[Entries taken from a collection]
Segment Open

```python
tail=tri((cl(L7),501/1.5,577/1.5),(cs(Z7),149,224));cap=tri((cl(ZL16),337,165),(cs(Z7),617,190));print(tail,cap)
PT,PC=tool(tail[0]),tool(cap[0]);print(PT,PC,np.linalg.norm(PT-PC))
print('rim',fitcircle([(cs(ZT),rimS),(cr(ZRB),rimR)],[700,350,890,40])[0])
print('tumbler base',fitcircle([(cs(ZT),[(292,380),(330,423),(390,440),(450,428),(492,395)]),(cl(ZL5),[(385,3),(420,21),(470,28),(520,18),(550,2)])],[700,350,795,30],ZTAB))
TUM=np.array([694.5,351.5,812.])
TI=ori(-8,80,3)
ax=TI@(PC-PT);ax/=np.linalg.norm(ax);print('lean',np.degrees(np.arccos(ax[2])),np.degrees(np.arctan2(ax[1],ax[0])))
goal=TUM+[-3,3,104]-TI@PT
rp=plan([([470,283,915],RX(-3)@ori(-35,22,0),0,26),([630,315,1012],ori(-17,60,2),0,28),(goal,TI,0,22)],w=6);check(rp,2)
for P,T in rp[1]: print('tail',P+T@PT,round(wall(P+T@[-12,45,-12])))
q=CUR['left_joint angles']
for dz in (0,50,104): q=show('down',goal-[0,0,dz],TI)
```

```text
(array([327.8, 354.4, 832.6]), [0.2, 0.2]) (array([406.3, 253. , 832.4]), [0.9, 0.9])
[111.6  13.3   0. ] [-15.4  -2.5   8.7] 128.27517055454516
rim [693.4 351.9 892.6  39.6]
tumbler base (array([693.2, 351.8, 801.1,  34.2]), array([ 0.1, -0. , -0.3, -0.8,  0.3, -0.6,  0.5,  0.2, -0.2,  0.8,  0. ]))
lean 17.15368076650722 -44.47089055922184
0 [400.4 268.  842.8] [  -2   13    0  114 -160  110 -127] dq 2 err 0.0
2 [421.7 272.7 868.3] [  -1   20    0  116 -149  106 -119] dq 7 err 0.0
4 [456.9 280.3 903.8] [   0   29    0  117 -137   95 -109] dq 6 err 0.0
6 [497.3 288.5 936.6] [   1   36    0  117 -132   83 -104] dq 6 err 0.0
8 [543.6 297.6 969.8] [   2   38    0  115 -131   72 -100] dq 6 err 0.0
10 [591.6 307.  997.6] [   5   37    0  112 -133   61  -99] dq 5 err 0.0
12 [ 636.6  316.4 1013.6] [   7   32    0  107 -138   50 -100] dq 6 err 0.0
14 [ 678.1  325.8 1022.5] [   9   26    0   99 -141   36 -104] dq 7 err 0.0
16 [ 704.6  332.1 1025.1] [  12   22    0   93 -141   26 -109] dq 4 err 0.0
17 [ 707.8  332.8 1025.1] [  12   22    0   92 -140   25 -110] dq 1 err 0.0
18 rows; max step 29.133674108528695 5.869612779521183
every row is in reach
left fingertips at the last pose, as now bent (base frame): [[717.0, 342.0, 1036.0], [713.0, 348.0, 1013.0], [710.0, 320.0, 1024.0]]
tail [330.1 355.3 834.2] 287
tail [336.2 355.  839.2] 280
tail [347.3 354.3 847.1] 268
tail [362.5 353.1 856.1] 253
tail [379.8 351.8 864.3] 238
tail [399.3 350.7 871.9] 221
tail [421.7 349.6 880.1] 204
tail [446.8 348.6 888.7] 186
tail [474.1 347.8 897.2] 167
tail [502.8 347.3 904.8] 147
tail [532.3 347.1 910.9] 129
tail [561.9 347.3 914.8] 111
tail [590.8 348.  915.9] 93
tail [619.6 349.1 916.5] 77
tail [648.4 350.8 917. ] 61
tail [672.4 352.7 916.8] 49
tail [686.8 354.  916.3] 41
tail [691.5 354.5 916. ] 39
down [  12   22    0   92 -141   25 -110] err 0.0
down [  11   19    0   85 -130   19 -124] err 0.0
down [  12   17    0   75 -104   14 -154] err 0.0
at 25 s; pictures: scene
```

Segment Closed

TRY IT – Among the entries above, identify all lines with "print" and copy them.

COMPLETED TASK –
tail=tri((cl(L7),501/1.5,577/1.5),(cs(Z7),149,224));cap=tri((cl(ZL16),337,165),(cs(Z7),617,190));print(tail,cap)
PT,PC=tool(tail[0]),tool(cap[0]);print(PT,PC,np.linalg.norm(PT-PC))
print('rim',fitcircle([(cs(ZT),rimS),(cr(ZRB),rimR)],[700,350,890,40])[0])
print('tumbler base',fitcircle([(cs(ZT),[(292,380),(330,423),(390,440),(450,428),(492,395)]),(cl(ZL5),[(385,3),(420,21),(470,28),(520,18),(550,2)])],[700,350,795,30],ZTAB))
ax=TI@(PC-PT);ax/=np.linalg.norm(ax);print('lean',np.degrees(np.arccos(ax[2])),np.degrees(np.arctan2(ax[1],ax[0])))
for P,T in rp[1]: print('tail',P+T@PT,round(wall(P+T@[-12,45,-12])))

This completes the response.